Jesús continuó, “Bien has dicho que no tienes esposo. Es cierto que has tenido cinco, y el que ahora tienes no es tu esposo. En esto has dicho la verdad” (Juan 4:18). Jesús no llamó a la mujer al arrepentimiento, pero al exponer su pecado, Él la forzó a llegar a términos con su propia vida y a reconocer sus pecados.
Observando y escuchando, Jesús leyó muy bien el estatus de la mujer. Revelando su sentido sobrenatural, Jesús hizo que la mujer replicara: “Señor, me doy cuenta de que tú eres profeta” (v.19). Observe la progresión de la mujer en la evaluación de Jesús. Ella primero, sentida, clasificó a Jesús como un judío; después, cuando ella lo escuchó pronunciar palabras religiosas, educadamente se dirigió a Él como Señor; y ahora, después de que Jesús reveló los detalles de su vida, ella preguntó si Él era un profeta.
Ella se dio cuenta que este profeta era capaz de mirar a través de ella y conocer todos los secretos de su vida. No se enojó ni se sintió resentida, como se habría sentido cuando la gente de su ciudad la había llamado inmoral. Este judío no la había regañado o reprendido, Él sólo mencionó su estatus marital, o en vez de eso, la falta de él. En una palabra, Él había removido su cubierta externa y ahora ella se sentía apenada. Pero ¿podría este profeta ayudarla espiritualmente a cambiar su vida para bien?

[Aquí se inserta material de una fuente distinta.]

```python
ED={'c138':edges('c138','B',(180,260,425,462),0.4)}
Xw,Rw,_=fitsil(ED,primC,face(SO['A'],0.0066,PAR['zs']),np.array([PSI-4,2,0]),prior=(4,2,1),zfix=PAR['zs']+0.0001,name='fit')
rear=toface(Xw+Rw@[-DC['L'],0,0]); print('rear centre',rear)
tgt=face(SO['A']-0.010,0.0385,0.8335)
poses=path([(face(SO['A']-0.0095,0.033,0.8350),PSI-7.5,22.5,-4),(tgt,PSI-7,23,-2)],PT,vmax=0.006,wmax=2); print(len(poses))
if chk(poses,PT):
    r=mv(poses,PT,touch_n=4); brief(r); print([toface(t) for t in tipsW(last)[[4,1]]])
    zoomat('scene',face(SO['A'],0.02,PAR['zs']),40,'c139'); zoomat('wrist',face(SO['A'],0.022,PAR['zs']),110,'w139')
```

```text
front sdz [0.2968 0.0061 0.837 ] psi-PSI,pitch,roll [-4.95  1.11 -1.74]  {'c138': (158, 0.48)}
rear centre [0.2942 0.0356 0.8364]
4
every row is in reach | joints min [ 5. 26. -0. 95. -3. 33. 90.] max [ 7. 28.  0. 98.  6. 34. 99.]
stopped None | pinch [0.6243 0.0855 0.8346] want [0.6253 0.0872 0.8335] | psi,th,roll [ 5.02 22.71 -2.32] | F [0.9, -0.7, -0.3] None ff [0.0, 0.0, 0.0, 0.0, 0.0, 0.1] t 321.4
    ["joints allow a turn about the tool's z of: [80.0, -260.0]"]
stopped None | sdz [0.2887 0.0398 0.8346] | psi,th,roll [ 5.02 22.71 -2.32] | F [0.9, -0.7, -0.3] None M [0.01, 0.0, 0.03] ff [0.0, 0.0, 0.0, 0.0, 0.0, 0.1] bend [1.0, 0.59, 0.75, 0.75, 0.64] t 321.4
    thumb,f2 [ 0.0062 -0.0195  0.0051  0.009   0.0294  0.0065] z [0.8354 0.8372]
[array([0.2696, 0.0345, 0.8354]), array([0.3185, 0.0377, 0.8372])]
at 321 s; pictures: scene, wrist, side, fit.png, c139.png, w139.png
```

Ella probablemente tuvo la idea de que Jesús era más que un Rabí o un profeta y quizás Él fuese el Mesías prometido. Conociendo las diferencias religiosas entre samaritanos y judíos, la mujer empezó a hablar en términos religiosos: “Nuestros antepasados adoraron en este monte, pero ustedes los judíos dicen que el lugar donde debemos adorar está en Jerusalén” (Juan 4:20). La respuesta de Jesús a la mujer samaritana mantuvo lejos todos los sentimientos de desacuerdo y resentimiento. Él dijo que había llegado el tiempo en que samaritanos y judíos no tendrían necesidad de ir a lugares diferentes de adoración, sino que podrían adorar a Dios Padre en cualquier lugar. Él le dijo a ella que sus palabras eran creíbles y verdaderas. Ciertamente, para hacer énfasis, Él repitió que el tiempo para que los verdaderos adoradores adoraran al Padre en Espíritu y en verdad era ahora y aquí.
Jesús mostró que la diferencia entre judíos y samaritanos tenía que ver con la extensión de la revelación de Dios. Él dijo: “ustedes adoran lo que no conocen; nosotros adoramos lo que conocemos” (Juan 4:22). Tanto judíos como samaritanos adoraban a Dios, pero en la práctica de la adoración, ellos eran diferentes.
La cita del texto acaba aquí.